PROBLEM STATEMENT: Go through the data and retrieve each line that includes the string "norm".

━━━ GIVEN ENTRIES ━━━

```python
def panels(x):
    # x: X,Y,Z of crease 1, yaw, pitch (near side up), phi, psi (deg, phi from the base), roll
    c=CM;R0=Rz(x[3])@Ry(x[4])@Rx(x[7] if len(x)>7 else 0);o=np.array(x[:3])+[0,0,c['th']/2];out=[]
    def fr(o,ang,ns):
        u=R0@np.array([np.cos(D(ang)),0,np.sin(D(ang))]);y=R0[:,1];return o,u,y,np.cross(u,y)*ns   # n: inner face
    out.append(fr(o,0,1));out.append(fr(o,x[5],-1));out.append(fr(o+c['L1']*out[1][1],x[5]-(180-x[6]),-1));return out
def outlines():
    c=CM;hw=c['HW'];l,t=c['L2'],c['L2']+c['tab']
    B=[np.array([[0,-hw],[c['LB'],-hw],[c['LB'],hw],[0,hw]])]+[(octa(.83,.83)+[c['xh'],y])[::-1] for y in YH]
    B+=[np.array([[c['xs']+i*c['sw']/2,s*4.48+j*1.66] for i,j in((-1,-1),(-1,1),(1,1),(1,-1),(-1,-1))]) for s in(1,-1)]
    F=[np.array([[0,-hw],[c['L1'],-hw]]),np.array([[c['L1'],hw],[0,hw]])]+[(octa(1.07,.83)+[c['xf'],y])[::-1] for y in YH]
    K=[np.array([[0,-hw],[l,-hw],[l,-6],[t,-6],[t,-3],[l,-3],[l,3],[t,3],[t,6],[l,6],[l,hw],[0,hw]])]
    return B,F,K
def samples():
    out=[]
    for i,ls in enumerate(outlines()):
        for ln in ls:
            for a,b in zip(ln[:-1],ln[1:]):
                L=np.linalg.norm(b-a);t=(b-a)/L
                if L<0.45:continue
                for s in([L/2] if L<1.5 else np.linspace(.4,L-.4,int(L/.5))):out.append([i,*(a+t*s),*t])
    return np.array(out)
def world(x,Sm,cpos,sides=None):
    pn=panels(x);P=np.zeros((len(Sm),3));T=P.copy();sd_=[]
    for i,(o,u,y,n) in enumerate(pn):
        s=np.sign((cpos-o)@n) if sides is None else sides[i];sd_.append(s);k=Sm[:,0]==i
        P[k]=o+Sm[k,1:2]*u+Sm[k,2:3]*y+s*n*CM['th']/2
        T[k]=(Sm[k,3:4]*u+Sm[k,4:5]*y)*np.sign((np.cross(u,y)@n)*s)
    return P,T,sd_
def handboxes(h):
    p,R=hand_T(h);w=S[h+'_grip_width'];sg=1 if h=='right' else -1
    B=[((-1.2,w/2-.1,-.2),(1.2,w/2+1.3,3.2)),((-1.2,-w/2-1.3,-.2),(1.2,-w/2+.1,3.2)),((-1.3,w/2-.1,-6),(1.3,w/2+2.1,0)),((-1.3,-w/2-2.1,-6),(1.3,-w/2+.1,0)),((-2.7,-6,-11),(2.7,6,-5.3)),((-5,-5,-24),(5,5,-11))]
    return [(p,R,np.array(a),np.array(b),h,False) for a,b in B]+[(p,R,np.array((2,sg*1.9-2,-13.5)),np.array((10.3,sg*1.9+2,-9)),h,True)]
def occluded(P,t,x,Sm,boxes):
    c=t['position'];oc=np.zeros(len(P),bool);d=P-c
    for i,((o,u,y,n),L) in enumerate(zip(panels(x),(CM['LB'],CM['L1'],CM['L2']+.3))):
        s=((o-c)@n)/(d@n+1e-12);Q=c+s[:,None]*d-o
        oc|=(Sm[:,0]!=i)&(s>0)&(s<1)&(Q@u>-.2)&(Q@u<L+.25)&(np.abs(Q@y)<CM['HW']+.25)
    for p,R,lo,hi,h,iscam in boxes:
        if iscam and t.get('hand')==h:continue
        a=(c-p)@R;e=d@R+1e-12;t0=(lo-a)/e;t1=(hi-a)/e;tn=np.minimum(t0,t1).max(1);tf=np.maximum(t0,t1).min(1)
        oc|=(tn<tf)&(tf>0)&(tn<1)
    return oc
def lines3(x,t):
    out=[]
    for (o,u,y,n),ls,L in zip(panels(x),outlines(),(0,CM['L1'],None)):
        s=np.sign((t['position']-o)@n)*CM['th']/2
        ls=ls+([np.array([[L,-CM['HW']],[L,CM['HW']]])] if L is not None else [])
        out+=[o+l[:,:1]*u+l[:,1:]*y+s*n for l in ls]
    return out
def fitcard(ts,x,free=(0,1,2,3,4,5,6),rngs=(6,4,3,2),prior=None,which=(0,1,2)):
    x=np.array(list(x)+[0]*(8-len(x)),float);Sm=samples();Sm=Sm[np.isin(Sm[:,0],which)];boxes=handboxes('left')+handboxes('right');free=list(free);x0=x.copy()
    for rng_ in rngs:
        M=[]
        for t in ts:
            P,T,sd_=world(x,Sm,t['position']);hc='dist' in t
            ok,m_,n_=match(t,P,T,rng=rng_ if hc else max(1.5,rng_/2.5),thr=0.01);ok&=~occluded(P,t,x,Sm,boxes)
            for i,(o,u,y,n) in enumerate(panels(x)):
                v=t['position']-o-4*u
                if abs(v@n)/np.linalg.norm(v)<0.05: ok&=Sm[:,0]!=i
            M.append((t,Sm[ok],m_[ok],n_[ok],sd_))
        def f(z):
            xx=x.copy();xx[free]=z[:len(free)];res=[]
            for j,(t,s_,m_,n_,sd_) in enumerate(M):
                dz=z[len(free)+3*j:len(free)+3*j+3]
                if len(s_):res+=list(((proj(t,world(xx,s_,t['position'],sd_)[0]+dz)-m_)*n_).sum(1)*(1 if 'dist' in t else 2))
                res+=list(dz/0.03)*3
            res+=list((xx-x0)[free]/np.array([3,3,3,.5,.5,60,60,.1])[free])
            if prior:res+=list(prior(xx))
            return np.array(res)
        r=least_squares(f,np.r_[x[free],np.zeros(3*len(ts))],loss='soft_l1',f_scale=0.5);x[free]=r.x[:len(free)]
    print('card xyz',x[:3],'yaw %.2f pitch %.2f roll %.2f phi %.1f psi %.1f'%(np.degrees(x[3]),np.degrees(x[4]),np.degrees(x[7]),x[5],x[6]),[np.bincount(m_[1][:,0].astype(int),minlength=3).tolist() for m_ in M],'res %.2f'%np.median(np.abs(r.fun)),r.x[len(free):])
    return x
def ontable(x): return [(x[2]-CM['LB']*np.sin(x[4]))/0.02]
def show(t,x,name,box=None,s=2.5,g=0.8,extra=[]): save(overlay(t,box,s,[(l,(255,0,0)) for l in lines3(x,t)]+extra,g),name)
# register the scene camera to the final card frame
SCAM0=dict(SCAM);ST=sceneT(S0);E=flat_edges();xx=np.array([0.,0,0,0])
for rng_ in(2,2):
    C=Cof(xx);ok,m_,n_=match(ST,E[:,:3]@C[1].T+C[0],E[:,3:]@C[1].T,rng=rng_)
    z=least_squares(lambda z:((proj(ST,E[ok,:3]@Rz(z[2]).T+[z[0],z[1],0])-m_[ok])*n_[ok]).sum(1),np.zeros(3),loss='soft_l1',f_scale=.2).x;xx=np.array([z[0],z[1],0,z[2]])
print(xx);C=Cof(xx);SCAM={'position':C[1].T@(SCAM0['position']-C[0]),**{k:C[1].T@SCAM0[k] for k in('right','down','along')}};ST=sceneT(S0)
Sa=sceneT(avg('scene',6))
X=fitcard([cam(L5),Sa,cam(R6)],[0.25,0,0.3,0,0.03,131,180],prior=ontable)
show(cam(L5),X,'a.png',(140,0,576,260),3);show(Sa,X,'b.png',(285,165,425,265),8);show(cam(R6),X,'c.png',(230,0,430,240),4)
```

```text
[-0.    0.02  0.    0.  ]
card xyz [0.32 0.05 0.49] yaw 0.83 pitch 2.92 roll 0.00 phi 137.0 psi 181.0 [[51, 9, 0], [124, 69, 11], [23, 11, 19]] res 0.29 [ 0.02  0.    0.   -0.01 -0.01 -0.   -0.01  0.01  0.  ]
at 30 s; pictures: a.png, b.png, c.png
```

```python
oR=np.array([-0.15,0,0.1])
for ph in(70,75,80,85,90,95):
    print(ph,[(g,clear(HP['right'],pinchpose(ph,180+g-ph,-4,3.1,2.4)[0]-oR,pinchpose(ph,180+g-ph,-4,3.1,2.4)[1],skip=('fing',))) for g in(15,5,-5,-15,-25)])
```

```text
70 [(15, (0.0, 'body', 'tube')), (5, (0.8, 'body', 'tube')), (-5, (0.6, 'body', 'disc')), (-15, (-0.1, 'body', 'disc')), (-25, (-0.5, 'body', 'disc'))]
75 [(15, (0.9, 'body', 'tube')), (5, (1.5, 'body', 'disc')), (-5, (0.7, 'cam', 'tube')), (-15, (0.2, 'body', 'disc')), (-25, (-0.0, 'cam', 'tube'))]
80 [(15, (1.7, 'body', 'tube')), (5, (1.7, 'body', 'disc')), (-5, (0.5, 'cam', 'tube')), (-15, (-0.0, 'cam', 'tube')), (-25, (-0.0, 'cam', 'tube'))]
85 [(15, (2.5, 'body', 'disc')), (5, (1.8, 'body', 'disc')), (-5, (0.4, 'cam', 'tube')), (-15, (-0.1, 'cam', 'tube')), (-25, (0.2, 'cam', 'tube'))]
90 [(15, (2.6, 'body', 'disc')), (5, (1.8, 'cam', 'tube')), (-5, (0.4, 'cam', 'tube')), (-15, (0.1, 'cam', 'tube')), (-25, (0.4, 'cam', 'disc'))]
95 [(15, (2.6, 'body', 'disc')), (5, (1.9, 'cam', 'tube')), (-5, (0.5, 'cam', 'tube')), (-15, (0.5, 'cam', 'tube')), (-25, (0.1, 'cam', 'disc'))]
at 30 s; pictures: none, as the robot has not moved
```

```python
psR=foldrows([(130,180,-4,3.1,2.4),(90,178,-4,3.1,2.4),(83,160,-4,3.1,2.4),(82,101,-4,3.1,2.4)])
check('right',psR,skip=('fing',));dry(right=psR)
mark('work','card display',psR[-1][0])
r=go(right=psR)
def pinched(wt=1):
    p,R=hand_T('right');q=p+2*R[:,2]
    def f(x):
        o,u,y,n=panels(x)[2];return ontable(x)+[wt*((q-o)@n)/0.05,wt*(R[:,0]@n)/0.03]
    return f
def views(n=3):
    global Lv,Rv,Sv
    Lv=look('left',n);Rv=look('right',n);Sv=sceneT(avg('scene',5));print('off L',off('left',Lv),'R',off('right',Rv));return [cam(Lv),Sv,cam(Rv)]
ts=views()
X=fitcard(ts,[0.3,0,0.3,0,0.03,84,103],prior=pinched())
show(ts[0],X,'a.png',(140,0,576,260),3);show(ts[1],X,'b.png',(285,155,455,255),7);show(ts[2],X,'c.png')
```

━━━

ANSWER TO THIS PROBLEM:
                L=np.linalg.norm(b-a);t=(b-a)/L
                if abs(v@n)/np.linalg.norm(v)<0.05: ok&=Sm[:,0]!=i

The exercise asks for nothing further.